El bar Carlón estaba en la esquina de una pequeña plaza y solo disponía de una larga barra con cuatro mesas al fondo. El dueño tenía un gran parecido con el capitán Ahab, de Moby Dick, interpretado por Gregory Peck. Miraba sin pestañear y su expresión parecía un retrato de la severidad. ¿Era imaginable que aquel hombre sonriese? No, no lo era. Y sin embargo en su cara asomó un gesto de dulzura al saludar sin palabras a su viejo colega de los mares, el patrón de costa y de pesca José Castro Murado. La imagen alcanzó su plenitud cuando, al salir de detrás de la barra para servir los cafés, Isauro descubrió que el hombre tenía una pata de palo. Entonces ya no albergó ninguna duda de quién era aquel pescador en su memoria literaria. Nunca había estado tan cerca de una encarnación tan inequívoca del fiero personaje de Herman Melville. Muy superior, definitivamente, a la interpretación de Gregory Peck, quien de súbito se convirtió en su recuerdo en un fantasma enrabietado y gesticulante.

—La perdió en tierra. La pierna —dijo José—. Se le infectó y hubo que cortarla. Pero antes fue un auténtico lobo de mar. Un hombre sin miedo. Por entonces íbamos con nuestros barcos hasta el Gran Banco de Terranova, que es la zona más rica en pesca del mundo. Allí llenábamos el barco en un santiamén.

—¿Ahora ya no van? —preguntó Isauro.

José intercambió sonrisas con su yerno y con el capitán Ahab, que en realidad se llamaba –el escritor lo supo entonces– Benito Carlón. Luego siguió:

—Verá. Después de 1977, todo se complicó: los canadienses tomaron el control de la mayor parte de la región y solo concedían derechos muy limitados a los extranjeros. Nosotros seguimos yendo todavía unos años, sin internarnos mucho. La niebla era nuestra gran aliada. Una niebla muy espesa. Nos localizaban, pero no consiguieron cogernos, nunca. Después ya lo fuimos dejando. Y nos dedicamos a la anchoa en la costa francesa y a la merluza en el Gran Sol. Los españoles éramos los reyes del mar. Hasta que, claro, también esto se fue complicando con leyes y reglamentos y hostias. Si tiene curiosidad por estas cosas, aquí mi yerno le podrá seguir contando. Ahora vamos con la partida, que se nos va la tarde.

Veinte minutos después, la mesa gañía estremecida bajo el puño triunfal de José, que cantaba las cuarenta.

 

VI

 

 

 

 

 

A las siete de la tarde, Isauro entró en la casa y subió al saloncito aledaño a la cocina, donde lo esperaba Esperanza.
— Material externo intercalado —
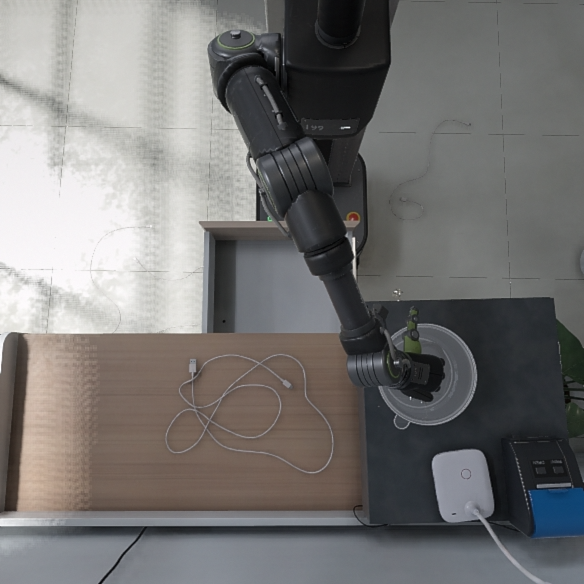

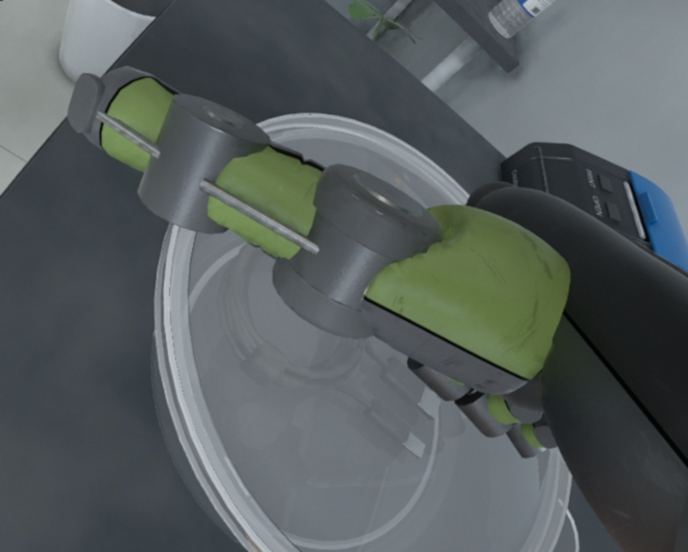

La mujer, sin pronunciar palabra, le indicó la silla en la que debía sentarse, muy cerca de ella.

—Veo que ha empezado usted a moverse sin hablar conmigo. No se lo reprocho, pero no me parece lo más inteligente.

—Solo he hablado con el librero. La conversación vino rodada. Le pedí que me contase alguna historia de este pueblo y me contó esa.

—Claro. Y le contó lo que sabe, que es nada.

—No me contó mucho, no. Lo que dije antes en la mesa.

—Creo que debe abandonar esa costumbre de preguntarle al primero que pasa. ¿O es propia de un escritor?

—Es propia de quien… todavía no sabe a quién preguntar, como es mi caso.

—¿Debo entender que no me necesita? Porque si no me necesita, me da una gran alegría.

—Todo lo contrario. Sin usted, solo puedo seguir dando tumbos, para no llegar a ningún lado.